Es muy difícil llevar todas las condiciones y las ofrendas de la amistad a las relaciones entre países, tal vez por eso la retórica oficial habla siempre de “países hermanos”. Y mucho más difícil llevarla a las relaciones entre gobiernos, siempre plagadas de intereses y simulaciones, de dependencias y amenazas, de sometimiento y temor. La diplomacia en últimas es un antónimo de la amistad, una formalidad en busca de reciprocidad. O un inclinarse en busca de protección.
La polémica por las ayudas internacionales dejó un énfasis, muy temprano y confuso, en los preferidos del gobierno de Abelardo de la Espriella. Los gobiernos y las banderas que acompañarán de cerca al presidente colombiano en sus protocolos, negocios, respaldos y posibles traiciones. Las filias del presidente nos atarán de algún modo durante estos cuatro años. También las peligrosas fobias que exhibe su canciller.

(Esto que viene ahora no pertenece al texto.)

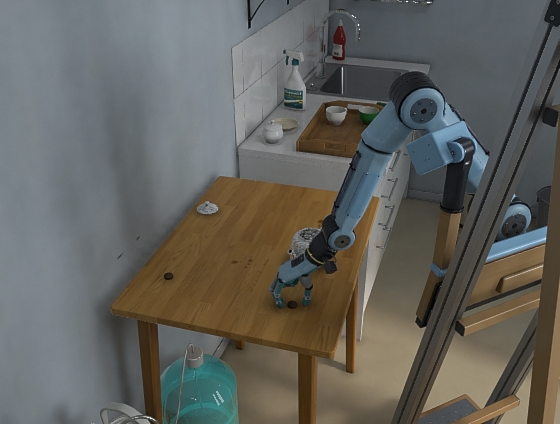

El hecho probado de que Estados Unidos e Israel serán la mancorna que acompañe el traje de Abelardo de la Espriella deja muchas preocupaciones. Lo primero es que esa relación estará muy lejos de la reciprocidad, un requisito clave para llamar amistad a cualquier tipo de vínculo. El presidente se precia de su cercanía con Donald Trump y exhibe con orgullo su pasaporte estadounidense, pero es imposible no verlo en la condición de un ahijado, un hombre expuesto y condescendiente, un adepto que jamás podrá ser un amigo. Si en la amistad el interés material es un embozo que todo lo confunde, en la relación entre países la dependencia, el miedo, la devoción es una entrega, una traición en últimas. Un presidente destinado a congraciarse con un líder que se pretende dueño del mundo siempre será un peligro. Gorgona no es Groenlandia, pero puede ser un ejemplo de la pequeña piedra que Abelardo estaría dispuesto a entregar como obsequio para su “homólogo”.

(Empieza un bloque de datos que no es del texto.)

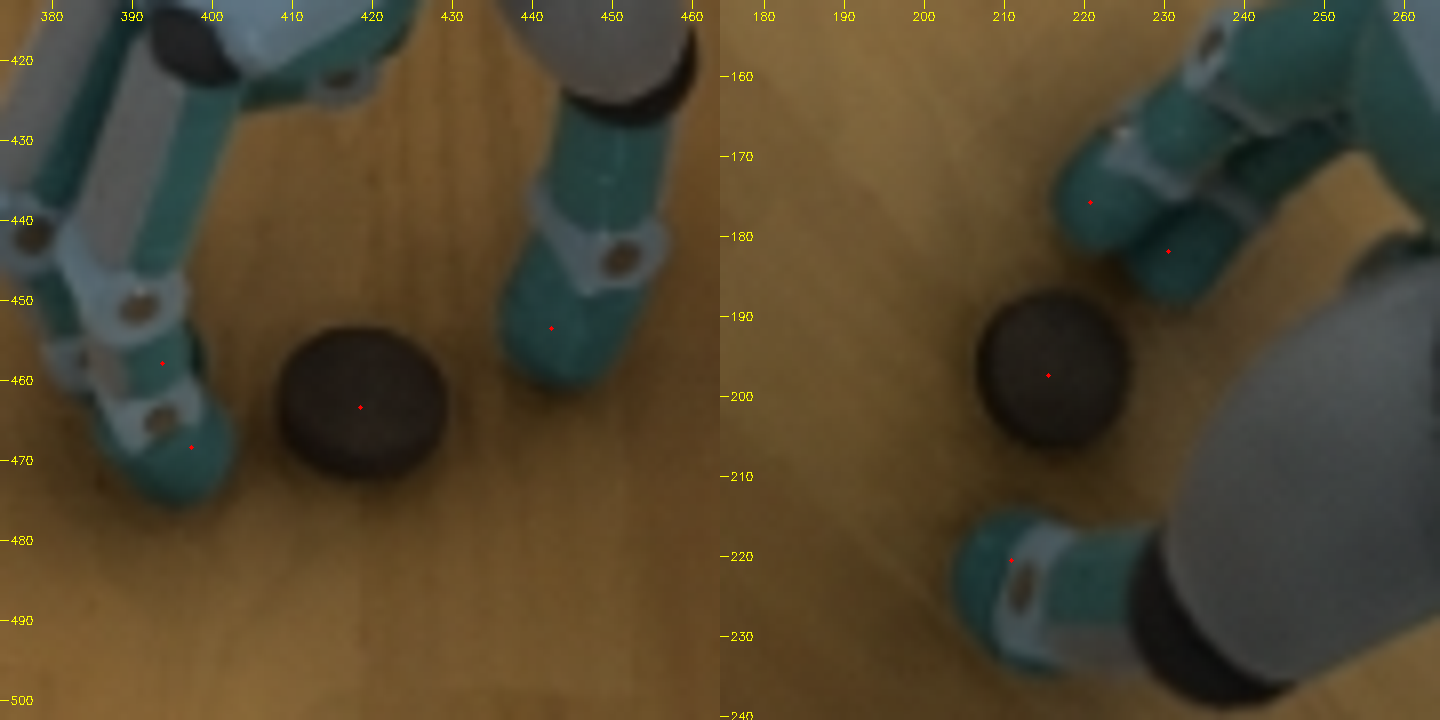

Séneca, quien era exigente pues iba en busca de un amigo sabio, afirmaba que su amistad jamás admitiría a un “hombre indigno”, y que una de las grandes dificultades de tener amigos poderosos era elegir al menos corrompido de todos. Y jamás al prestamista. Abelardo ha elegido como su amigo, así su amigo no lo sepa, a uno de los más corrompidos poderosos del momento. Un embaucador, condenado en su país, artífice de ejecuciones extrajudiciales, un hombre desmesurado en poder y arrogancia. Alguien que no dudaría en destriparlo ante una mínima desobediencia. Trump ha ordenado el asesinato de colombianos en el Caribe y el Pacífico, y nuestro presidente acaba de acordar operaciones conjuntas con su ejército. Comprar un amigo de ese tamaño implica grandes sacrificios.

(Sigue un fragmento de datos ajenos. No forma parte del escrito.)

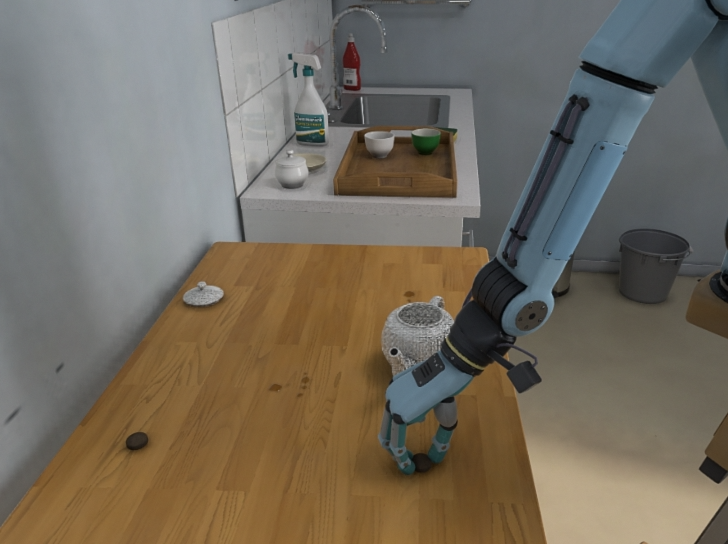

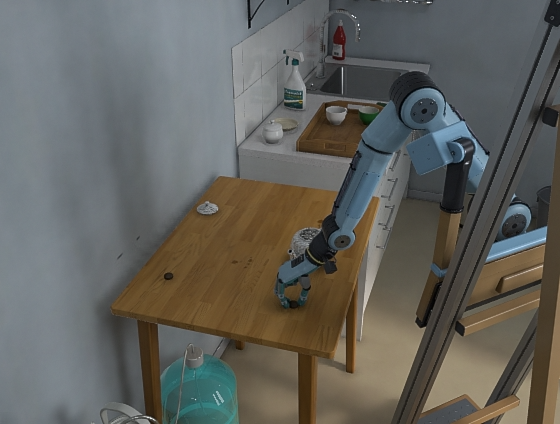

También eligió como amigo a un hombre acusado de crímenes de lesa humanidad. Un presidente que ha utilizado la muerte de sus compatriotas para impulsar un ataque a la democracia en su país, para imponer un fundamentalismo. Sus amigos lo desdeñan con cortesía. Nos costará su empeño en cortejarlos, su logró de un recuerdo en el álbum del fin del curso.